Висковатый смолк, но по его неспокойному дыханию чувствовалось, что он не выговорился, и, подождав немного, не скажет ли что-нибудь Васильев, и даже как будто обрадовавшись, что тот не сказал ничего, снова заговорил:
— Мы не должны допустить, чтоб он снова обратил нас в безликих рабов, и сами, добровольно — из-за страха ли, из корысти — не должны становиться ими. Ради него же самого, ради дела, которое он почал и к которому мы своим разумом и своей совестью причастны. А також ещё и потому, что в нашем лице впервые дозволено думать рабам, думать наравне с вельможными, а то и мимо них. И мы должны доказать, что можем служить отечеству не токмо горбом, но и разумом. Допрежь всего себе доказать! Ежели ж мы станем ему рабами, ежели затворим свои души, свой разум, ежели удавим свою совесть — мы будем хуже изменников, ибо такие мы не потребны ему и вредны отечеству.
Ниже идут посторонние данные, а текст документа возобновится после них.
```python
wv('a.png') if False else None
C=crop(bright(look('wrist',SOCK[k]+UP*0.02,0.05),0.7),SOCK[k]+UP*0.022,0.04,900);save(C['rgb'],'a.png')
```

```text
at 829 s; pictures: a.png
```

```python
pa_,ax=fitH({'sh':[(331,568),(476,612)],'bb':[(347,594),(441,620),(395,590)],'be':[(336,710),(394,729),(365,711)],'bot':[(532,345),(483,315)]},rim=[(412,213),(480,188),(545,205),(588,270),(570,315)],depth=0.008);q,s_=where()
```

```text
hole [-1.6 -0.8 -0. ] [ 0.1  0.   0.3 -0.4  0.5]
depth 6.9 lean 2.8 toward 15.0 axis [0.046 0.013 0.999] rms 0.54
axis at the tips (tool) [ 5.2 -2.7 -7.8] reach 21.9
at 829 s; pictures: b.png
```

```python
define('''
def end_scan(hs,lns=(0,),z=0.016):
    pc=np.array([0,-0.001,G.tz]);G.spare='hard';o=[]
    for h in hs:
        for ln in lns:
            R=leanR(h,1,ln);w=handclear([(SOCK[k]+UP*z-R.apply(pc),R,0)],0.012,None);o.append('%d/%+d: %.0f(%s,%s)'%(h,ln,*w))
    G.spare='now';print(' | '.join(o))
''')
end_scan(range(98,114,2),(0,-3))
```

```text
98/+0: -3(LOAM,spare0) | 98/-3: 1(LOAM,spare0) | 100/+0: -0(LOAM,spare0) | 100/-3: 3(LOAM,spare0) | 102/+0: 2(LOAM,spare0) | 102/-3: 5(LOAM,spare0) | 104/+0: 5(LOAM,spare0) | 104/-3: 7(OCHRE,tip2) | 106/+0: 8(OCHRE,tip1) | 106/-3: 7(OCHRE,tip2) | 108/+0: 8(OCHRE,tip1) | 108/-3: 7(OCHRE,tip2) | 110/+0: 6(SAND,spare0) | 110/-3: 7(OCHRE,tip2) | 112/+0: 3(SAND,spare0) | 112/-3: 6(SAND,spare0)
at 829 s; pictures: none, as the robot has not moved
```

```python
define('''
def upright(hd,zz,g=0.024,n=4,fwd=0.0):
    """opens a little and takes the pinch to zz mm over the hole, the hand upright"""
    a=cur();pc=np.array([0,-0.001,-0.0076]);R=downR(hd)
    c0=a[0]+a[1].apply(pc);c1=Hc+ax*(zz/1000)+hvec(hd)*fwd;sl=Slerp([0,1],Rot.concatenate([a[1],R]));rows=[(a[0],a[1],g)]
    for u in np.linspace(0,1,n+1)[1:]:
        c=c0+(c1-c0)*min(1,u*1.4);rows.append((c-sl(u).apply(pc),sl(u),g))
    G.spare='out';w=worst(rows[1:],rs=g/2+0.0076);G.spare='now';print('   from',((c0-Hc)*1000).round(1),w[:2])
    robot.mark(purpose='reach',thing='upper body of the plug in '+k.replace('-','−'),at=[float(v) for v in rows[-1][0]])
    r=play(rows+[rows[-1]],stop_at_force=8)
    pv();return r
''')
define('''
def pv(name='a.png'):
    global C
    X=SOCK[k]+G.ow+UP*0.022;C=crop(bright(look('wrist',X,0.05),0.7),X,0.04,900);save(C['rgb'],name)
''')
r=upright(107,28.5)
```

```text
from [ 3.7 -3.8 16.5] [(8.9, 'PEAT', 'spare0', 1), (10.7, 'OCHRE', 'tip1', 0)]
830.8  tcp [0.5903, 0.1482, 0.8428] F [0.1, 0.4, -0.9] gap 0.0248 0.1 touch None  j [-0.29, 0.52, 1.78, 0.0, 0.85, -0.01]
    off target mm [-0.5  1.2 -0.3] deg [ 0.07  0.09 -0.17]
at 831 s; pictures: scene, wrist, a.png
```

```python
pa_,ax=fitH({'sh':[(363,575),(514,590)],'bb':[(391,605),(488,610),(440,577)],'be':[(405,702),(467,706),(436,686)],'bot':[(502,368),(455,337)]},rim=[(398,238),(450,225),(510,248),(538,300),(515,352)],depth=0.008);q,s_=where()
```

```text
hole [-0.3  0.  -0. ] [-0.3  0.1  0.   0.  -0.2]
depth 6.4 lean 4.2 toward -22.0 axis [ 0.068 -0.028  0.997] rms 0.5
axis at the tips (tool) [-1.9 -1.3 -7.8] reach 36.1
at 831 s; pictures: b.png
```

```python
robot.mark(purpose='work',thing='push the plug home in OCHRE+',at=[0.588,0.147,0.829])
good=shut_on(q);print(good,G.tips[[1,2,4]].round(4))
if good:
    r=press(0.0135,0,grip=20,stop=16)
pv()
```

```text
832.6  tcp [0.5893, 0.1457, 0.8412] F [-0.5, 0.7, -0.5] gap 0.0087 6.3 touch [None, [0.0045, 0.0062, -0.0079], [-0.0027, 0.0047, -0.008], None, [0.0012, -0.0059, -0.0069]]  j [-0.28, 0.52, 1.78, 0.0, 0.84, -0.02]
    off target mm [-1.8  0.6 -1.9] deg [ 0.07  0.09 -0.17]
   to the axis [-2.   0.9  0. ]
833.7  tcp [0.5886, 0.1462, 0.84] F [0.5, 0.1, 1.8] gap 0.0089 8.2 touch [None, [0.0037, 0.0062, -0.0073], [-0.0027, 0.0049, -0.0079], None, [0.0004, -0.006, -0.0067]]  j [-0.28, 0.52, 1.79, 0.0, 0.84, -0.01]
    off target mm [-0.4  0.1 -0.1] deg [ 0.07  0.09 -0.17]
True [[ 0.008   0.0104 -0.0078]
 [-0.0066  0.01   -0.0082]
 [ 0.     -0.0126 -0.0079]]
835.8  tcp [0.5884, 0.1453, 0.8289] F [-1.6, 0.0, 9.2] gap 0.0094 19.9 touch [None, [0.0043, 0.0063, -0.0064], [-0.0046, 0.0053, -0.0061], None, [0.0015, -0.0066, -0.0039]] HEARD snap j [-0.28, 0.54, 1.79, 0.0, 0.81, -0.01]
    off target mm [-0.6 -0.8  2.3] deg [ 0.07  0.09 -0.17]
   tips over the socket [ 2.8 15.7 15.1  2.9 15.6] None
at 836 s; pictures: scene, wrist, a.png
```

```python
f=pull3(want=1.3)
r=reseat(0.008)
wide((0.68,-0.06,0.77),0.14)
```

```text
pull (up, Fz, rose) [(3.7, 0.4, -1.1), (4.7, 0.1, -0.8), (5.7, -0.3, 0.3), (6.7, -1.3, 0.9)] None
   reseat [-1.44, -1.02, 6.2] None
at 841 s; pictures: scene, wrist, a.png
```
— А сам-то он неужто не разумеет сего? — сказал Васильев не столько с удивлением, сколько с горечью и, подумав, убеждённо прибавил: — Не может не разуметь. Не подымал бы он нас, а так уж и оставил бы рабами, коль ему рабы-то потребны.
— Разумеет и он, — уныло вздохнул Висковатый. — Всё он разумеет. Токмо разум его... Он будто по малой части от многих и разных людей собран и совокуплён в нём, и как многие разные люди николи же не бывают в едином согласии, так и разум его... Всё в нём разлад, противуречия, мятеж. За что нынче воздаёт, за то завтра опалы жди, что нынче прославляет, то завтра хулит, и наоборот. И как супротив сего стоять — не ведаю, а стоять надобно.